This is about the Bulletproofs zk Proof protocol - https://eprint.iacr.org/2017/1066.pdf

(I am going to use additive notation instead of the multiplicative notation used in the paper to describe my question)

Prover knows 2 vectors **a** & **b** such that their inner product is c.

She creates a binding (but not hiding) Pedersen commitment to the 2 vectors

P = **aG** + **bH**

(Here **G** & **H** are 2 vectors of generators - the relations between the different generators both inside each vector of generators & also between the 2 set of generators is not known).

assuming **a** = [a1, a2, a3] & **G** = [G1, G2, G3] etc, this commitment will look like

P = a1G1 + a2G2 + a3G3 + b1H1 + b2H2 + b3G3

which we write as

P = **aG** + **bH**

c = <**a**, **b**>

The Prover sends P & c to the verifier.
The verifier samples a random x and sends it to the prover

There is another generator V (the relations between V & **G** & **H** is not known)

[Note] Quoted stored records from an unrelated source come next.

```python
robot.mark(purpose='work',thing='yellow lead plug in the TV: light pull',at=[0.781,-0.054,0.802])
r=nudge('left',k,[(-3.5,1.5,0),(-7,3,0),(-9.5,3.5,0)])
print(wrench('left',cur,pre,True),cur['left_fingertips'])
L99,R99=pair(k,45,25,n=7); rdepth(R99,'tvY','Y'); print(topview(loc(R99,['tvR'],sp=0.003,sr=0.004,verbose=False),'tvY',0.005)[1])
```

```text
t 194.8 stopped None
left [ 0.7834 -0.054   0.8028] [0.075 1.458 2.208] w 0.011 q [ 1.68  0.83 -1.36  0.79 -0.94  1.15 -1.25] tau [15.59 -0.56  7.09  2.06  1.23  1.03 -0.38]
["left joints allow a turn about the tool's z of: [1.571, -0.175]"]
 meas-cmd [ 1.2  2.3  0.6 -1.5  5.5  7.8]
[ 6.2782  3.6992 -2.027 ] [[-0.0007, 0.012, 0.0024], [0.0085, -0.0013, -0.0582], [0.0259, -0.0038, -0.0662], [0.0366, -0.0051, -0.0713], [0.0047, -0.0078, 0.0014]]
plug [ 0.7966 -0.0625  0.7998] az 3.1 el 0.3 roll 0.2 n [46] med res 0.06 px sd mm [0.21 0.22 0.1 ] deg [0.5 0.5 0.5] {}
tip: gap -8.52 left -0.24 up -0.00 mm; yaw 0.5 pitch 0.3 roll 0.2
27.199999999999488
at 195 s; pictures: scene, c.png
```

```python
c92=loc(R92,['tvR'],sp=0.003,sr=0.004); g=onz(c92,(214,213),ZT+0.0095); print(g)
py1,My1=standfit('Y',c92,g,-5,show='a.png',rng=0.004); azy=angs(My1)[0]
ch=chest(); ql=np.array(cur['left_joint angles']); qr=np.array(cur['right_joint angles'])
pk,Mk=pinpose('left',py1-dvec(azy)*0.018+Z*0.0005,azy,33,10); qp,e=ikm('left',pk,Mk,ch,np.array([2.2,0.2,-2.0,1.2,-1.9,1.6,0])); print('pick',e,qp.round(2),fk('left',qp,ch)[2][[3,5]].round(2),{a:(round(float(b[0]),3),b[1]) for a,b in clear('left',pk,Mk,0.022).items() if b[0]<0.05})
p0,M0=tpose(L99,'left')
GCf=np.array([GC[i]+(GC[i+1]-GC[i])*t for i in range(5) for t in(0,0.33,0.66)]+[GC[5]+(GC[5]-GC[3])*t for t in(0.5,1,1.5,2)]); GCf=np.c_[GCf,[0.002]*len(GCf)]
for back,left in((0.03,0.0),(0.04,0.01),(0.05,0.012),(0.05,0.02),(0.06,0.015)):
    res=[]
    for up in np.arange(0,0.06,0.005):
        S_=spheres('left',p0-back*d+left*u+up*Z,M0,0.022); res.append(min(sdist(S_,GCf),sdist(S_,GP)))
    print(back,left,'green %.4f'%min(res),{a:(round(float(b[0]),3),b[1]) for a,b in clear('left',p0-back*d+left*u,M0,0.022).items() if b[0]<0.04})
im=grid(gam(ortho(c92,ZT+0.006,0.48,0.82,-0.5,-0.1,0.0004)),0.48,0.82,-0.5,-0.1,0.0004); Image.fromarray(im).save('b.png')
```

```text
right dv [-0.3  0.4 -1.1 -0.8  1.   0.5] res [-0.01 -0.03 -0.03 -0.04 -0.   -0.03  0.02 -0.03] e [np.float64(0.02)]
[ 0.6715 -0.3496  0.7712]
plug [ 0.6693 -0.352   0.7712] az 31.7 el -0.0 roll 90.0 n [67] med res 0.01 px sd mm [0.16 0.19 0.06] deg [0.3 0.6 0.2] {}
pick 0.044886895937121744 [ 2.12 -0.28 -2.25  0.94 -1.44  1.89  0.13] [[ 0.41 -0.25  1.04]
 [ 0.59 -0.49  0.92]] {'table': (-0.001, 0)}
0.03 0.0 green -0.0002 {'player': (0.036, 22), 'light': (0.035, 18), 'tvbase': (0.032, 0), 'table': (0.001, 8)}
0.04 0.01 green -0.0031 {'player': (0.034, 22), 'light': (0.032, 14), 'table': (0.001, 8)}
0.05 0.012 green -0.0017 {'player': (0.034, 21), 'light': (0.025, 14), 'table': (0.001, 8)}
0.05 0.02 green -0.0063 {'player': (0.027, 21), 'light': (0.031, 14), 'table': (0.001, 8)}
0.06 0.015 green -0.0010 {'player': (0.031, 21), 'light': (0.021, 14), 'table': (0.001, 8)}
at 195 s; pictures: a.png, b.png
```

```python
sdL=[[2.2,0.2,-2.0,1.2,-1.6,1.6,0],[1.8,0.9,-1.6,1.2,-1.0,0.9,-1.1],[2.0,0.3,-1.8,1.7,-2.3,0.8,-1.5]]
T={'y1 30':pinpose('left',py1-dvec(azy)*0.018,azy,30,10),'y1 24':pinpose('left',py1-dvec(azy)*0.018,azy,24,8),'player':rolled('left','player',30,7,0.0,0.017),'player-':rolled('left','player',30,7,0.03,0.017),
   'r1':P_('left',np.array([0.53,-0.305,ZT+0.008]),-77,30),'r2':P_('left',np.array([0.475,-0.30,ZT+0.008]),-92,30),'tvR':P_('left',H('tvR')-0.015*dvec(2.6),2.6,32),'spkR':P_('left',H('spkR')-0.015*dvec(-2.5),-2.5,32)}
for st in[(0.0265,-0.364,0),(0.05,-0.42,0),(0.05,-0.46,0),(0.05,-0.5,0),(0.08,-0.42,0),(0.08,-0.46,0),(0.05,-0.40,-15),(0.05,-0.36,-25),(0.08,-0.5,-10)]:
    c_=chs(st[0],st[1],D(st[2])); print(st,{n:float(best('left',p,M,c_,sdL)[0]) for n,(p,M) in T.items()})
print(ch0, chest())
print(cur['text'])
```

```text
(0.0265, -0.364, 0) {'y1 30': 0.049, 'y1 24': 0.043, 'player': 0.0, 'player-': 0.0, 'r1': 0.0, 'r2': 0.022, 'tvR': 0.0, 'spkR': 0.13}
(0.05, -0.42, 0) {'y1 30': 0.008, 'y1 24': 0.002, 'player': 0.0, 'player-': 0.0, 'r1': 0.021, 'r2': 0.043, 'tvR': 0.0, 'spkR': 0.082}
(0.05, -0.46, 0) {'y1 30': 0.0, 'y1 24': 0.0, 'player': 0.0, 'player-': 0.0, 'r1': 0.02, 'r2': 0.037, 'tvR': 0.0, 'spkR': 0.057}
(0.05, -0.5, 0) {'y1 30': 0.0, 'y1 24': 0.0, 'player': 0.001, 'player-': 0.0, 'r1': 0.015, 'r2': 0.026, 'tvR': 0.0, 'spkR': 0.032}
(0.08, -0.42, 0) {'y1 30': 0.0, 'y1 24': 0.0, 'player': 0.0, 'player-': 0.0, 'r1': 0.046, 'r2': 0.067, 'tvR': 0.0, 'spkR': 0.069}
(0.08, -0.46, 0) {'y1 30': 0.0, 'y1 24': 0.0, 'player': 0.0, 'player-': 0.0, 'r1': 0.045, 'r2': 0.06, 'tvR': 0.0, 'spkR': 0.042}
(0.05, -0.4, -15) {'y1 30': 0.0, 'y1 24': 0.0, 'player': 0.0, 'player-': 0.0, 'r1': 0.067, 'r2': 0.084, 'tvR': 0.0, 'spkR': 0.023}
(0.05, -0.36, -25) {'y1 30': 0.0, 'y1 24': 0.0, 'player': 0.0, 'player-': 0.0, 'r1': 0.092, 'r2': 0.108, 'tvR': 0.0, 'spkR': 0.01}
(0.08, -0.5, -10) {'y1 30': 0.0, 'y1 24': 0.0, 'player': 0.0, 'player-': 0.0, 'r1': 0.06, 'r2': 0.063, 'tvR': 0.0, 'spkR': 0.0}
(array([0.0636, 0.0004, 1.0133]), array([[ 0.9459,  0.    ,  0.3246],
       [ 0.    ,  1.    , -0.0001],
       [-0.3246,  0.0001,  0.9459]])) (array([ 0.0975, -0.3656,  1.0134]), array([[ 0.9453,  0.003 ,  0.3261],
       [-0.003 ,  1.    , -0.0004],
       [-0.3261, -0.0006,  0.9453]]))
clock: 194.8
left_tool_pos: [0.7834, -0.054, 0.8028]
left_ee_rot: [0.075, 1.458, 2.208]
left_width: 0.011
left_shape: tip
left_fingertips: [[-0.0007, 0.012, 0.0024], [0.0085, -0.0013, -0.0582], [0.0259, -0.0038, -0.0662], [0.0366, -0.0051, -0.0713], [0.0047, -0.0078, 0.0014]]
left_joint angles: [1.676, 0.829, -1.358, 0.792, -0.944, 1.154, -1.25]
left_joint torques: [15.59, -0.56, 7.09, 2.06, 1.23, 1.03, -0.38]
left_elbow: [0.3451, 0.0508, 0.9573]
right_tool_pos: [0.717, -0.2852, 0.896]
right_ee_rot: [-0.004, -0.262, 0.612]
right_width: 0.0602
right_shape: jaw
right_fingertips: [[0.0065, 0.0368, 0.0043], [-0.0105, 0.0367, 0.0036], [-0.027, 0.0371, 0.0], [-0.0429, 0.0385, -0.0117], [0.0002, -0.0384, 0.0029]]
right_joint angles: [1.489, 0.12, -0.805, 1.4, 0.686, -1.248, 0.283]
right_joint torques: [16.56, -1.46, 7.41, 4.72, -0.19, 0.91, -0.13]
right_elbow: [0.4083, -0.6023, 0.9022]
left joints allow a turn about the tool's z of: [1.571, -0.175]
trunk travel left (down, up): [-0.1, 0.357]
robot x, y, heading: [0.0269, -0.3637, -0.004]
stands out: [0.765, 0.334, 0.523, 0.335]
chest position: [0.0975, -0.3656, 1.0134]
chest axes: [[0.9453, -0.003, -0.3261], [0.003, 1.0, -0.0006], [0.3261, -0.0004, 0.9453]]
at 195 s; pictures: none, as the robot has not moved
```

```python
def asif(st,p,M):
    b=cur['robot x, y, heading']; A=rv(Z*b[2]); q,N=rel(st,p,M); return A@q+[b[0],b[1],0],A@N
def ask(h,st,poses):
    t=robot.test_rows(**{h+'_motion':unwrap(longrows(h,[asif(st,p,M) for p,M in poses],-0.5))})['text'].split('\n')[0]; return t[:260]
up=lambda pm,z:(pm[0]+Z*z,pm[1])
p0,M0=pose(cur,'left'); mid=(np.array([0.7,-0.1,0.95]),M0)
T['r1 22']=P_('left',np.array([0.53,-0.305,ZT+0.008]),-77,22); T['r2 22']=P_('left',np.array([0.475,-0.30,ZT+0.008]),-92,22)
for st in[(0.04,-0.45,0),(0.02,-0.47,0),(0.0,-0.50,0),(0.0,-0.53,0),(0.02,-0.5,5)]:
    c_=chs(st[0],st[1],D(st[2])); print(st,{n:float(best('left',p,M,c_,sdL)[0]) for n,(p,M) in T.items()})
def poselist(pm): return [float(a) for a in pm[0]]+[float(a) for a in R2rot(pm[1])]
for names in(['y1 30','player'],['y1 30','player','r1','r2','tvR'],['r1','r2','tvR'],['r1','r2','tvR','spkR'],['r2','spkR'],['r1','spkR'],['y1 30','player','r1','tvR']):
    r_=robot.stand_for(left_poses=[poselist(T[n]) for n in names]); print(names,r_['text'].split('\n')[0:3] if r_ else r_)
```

Verifier constructs another a new point

P' = P + cxV

Let xV = U

The prover proves

P' = **aG** + **bH** + <a,b>U

using the Bulletproofs Protocol

- I understand the protocol.
- I also understand why the random x is required - i.e. how the prover can prove a wrong c' in place of c if the proof had just proved P' = **aG** + **bH** + <a,b>V instead of P' = **aG** + **bH** + <a,b>U

What I don't understand is how this one proof proves 2 things

- Proof of knowledge of 2 vectors
- Proof that c is the inner product of the 2 vectors

How does proving the longer statement prove the 2 things?

I mean proving A + B = C + D doesn't prove A = C & B = D, so how does it work here?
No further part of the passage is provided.